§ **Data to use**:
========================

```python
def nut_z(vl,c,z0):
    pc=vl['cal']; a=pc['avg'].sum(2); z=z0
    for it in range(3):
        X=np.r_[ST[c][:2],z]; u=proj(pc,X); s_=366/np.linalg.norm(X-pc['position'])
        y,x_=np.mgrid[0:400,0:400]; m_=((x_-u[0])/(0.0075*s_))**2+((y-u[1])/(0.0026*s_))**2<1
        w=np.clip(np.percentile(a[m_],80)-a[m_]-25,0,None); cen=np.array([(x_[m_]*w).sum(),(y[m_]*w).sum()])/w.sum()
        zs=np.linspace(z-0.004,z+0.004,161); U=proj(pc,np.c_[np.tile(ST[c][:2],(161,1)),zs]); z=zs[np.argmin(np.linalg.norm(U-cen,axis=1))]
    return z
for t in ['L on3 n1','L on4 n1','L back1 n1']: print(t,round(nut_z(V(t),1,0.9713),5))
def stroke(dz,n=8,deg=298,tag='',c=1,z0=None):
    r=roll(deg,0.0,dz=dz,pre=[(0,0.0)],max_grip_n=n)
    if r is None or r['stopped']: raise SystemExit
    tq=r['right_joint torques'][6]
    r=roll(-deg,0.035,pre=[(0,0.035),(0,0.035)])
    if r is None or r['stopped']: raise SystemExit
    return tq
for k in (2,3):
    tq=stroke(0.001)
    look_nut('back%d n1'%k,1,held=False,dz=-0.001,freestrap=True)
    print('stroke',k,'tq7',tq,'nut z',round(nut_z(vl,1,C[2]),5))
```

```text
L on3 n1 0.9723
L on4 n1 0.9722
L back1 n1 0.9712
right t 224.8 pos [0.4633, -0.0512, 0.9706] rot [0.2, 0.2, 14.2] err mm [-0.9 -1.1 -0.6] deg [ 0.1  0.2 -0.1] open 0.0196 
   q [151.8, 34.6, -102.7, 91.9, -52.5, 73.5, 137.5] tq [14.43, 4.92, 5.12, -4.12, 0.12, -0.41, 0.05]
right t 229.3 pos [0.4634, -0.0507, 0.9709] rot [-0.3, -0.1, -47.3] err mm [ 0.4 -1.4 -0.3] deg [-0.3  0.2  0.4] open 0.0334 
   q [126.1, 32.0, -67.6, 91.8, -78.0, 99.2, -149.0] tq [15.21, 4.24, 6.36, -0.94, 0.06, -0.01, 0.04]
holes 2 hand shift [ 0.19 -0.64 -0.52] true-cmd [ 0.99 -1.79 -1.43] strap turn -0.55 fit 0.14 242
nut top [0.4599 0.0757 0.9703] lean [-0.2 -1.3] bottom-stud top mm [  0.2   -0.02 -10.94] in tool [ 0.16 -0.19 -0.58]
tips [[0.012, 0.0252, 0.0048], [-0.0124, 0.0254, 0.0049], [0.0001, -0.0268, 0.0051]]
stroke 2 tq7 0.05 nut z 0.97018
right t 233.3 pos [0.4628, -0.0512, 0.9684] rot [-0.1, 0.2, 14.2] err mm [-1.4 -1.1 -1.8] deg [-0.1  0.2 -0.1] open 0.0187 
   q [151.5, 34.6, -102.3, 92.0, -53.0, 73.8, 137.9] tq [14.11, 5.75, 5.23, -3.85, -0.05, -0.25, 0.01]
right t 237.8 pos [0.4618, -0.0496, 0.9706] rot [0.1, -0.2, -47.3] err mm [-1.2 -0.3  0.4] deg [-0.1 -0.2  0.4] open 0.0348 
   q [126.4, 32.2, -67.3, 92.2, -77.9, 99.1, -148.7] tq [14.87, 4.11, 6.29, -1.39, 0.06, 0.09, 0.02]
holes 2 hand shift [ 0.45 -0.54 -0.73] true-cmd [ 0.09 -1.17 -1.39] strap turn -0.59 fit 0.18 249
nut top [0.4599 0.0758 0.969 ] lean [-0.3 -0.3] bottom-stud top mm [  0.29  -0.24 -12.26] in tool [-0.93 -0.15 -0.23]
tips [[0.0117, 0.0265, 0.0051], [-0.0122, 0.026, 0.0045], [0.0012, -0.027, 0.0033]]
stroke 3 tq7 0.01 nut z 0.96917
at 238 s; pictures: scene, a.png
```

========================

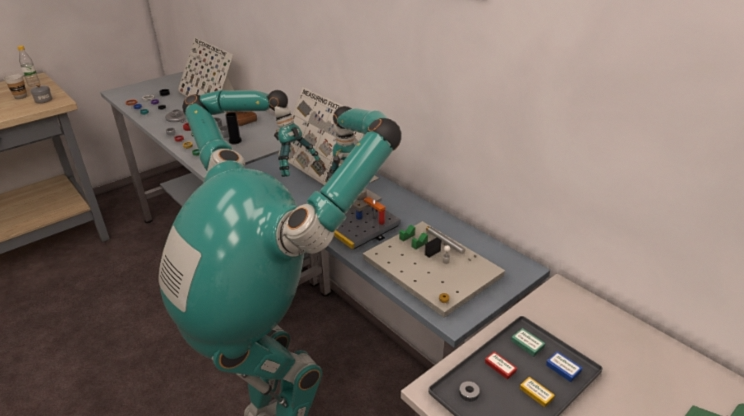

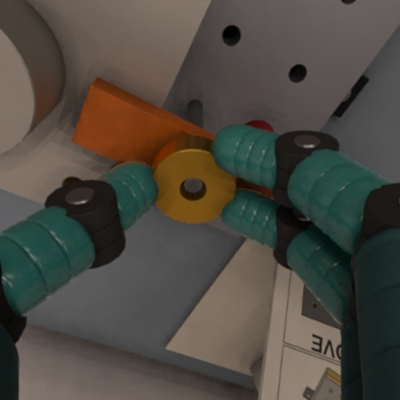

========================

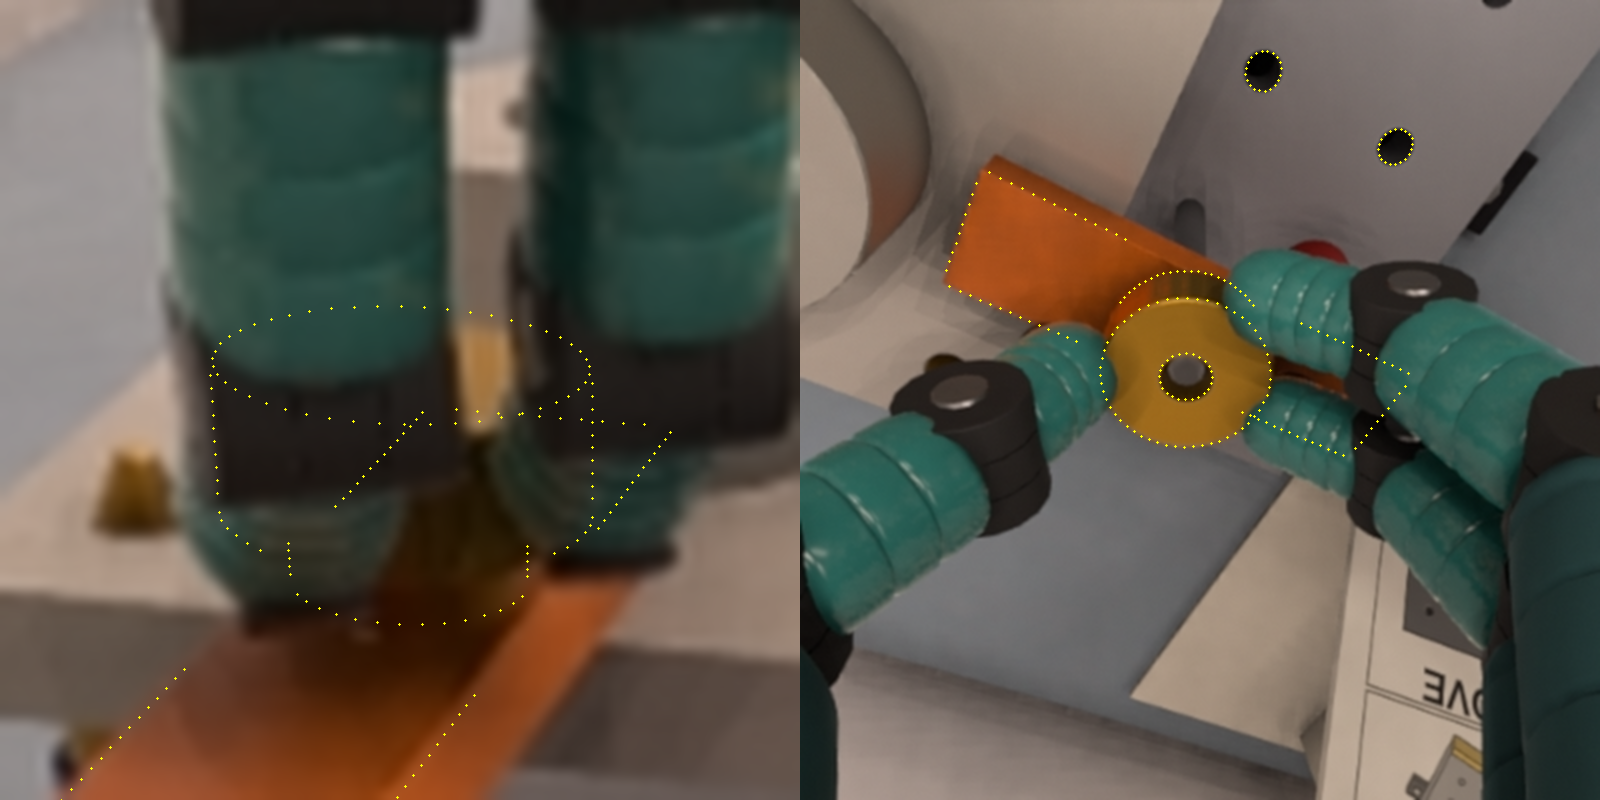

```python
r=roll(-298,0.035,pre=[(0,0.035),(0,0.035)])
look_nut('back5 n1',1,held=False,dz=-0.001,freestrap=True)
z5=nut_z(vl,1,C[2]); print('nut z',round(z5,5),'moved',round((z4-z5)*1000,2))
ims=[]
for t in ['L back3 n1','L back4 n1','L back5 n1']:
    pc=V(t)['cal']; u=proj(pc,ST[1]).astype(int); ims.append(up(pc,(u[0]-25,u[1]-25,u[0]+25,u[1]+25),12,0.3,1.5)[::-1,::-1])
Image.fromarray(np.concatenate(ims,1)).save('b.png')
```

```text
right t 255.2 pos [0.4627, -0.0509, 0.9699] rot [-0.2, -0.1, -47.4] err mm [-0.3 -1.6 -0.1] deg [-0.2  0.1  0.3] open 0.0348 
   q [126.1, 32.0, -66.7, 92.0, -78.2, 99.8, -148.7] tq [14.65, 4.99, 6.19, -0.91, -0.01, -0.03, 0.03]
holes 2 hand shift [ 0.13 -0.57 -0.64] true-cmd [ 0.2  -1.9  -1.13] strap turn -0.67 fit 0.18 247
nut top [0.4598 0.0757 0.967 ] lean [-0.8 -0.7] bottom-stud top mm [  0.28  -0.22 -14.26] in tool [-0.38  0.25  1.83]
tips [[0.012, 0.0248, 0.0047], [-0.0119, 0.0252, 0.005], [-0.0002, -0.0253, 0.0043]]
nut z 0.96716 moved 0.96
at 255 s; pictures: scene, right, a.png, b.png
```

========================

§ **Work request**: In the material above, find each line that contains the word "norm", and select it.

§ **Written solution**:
        X=np.r_[ST[c][:2],z]; u=proj(pc,X); s_=366/np.linalg.norm(X-pc['position'])
        zs=np.linspace(z-0.004,z+0.004,161); U=proj(pc,np.c_[np.tile(ST[c][:2],(161,1)),zs]); z=zs[np.argmin(np.linalg.norm(U-cen,axis=1))]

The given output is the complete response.